Rhiwbina Garden Village: What it could have looked like

Rhiwbina-garden-village-cardiff

By Nigel Lewis


We’re all so proud of the Garden Village and many will already know of its history.

The neat cream-coloured houses with green-painted windows, all under steeply-slated roofs, and half-hidden behind neatly managed hedges, still catch the eye to this day.

It’s almost an anachronism today; an estate of pre-WWI houses trying to exist in a rapidly-changing twenty-first century. An estate designed before the advent of the motor car, electricity – even the telephone. An estate designed by forward-thinking planners and academics in an attempt to provide better housing for local workers.

Each house was provided with running water and gas for lighting and cooking, and also a garden for growing vegetables and flowers. It was so different to the Victorian (and even earlier) housing that had been built locally.

‘Rhubina Fields’ as it was first called, probably developed because a convenient railway link had been established nearby.

There were great plans for this pioneering project. Based on the early-twentieth century developments at Hampstead Garden Suburb and Letchworth, the ‘Rhubina’ village was originally planned to provide over a thousand houses; but only 189 were ever built. The first 34 houses, along Pen-y-Dre, Lon-y-Dial, and the ‘village green’ Y Groes, had been built by 1913. But because of the outbreak of WWI, the remainder wouldn’t be built until the 1920s.

The Cardiff Workers’ Cooperative Garden Village Society had been formed a few years earlier in 1911, and acquired 110 acres of land from the Pantmawr Estate, at a cost of £200 an acre!
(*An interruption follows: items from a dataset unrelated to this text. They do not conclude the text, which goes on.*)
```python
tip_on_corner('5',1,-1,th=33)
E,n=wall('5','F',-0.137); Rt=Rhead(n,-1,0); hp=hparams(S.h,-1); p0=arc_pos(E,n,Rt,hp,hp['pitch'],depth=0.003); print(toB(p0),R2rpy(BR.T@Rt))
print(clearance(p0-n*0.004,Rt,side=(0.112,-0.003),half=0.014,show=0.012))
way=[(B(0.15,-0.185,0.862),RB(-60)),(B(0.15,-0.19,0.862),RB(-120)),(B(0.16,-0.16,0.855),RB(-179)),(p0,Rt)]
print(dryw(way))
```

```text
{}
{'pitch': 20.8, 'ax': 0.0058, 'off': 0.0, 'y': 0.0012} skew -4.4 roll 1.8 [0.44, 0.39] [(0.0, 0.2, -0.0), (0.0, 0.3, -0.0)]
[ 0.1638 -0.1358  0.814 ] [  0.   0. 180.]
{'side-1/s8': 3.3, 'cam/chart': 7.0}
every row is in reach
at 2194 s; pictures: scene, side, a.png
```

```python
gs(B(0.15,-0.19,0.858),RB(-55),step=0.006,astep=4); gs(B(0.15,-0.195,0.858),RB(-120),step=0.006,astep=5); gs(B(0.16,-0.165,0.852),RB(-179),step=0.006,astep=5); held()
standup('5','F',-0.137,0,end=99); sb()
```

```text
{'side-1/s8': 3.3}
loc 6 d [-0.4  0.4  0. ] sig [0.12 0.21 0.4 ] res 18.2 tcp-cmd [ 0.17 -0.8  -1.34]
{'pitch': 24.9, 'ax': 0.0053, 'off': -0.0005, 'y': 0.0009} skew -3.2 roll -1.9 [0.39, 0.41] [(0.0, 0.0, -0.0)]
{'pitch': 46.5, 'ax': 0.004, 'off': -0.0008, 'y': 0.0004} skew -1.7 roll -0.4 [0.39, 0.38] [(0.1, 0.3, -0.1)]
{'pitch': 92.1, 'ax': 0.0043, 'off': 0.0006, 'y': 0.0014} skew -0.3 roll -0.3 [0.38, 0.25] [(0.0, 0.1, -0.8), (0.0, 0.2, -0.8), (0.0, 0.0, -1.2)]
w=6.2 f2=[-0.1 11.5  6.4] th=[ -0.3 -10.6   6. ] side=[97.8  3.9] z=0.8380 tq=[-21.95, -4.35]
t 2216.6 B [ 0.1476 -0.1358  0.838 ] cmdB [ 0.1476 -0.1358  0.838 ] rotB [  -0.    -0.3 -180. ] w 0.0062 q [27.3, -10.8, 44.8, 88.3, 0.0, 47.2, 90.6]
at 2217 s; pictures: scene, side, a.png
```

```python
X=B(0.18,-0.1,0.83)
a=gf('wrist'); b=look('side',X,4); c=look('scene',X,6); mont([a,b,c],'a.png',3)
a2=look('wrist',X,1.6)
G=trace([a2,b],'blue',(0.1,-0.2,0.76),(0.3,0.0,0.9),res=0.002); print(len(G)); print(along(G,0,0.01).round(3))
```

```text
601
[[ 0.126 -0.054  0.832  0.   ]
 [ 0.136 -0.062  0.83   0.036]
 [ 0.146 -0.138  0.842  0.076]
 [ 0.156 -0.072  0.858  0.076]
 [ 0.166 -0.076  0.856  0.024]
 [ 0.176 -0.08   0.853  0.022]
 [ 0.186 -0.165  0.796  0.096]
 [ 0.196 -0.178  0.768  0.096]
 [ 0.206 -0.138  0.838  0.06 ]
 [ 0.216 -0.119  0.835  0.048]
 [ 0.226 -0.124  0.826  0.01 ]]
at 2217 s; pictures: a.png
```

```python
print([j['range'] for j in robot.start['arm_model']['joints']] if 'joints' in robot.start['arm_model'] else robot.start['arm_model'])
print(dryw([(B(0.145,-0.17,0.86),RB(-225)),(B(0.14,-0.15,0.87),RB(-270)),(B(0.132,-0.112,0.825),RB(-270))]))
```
Raymond Unwin, one of the principal planners on the Hampstead Garden Suburb was invited to join the cooperative and produce a design for the whole project. His layout showed just how extensive and ambitious the project was. Sadly, less than 4% of his scheme was ever realised.

By 1916, T Alwyn Lloyd, who had been an assistant to Raymond Unwin, produced an alternative layout for the now renamed ‘Rhiwbina Garden Village’. The layout is reproduced below and shows just how large the scheme was. The small part already constructed around Y Groes is shown hatched, but the remainder is enormous. It extended west as far as Pantmawr Road and followed the railway line to the south. The grainy illustration is hard to read, but gives a real flavour about the ‘dream’.

Like other pioneering garden village schemes, it envisaged long tree-lined avenues of houses with prominent views. There were proposed developments for municipal buildings at important junctions. And there were squares (a bit like Y Groes) incorporated strategically throughout the development to form local interest. A square was proposed at Rhiwbina Halt, where the library/hub now is, and another even grander square further along, with Whitchurch station forming one side.

Pentwyn Farm (now the golf clubhouse at Whitchurch Golf Club), which was a thatched farmhouse back then, formed one of the ‘end stops’ of an avenue. The farm pond was even incorporated as a corner feature on an informal junction. T Alwyn Lloyd envisaged a substantial and important building to close the view at the end of Lon Isa. Ironically this didn’t happen, but he designed and built a house for himself on the very spot! The house was built about 1920, and he called it Hafod Lwyd. I’m sure he’d be pleased that it’s the only house in the conservation area outside the ‘boundary’.

To the west, there were houses proposed along Pantmawr Road, even a future link to Providence Place on Pantmawr Road, near to the Hollybush pub.

Most amazingly, had this scheme been completed, it would have prevented the construction of Manor Way/A470. The avenue of houses he had planned for the south western corner, running up to Pentwyn Farm occupies the same ground as the incredibly busy arterial highway we know and ‘love’ today. I know which version I would prefer!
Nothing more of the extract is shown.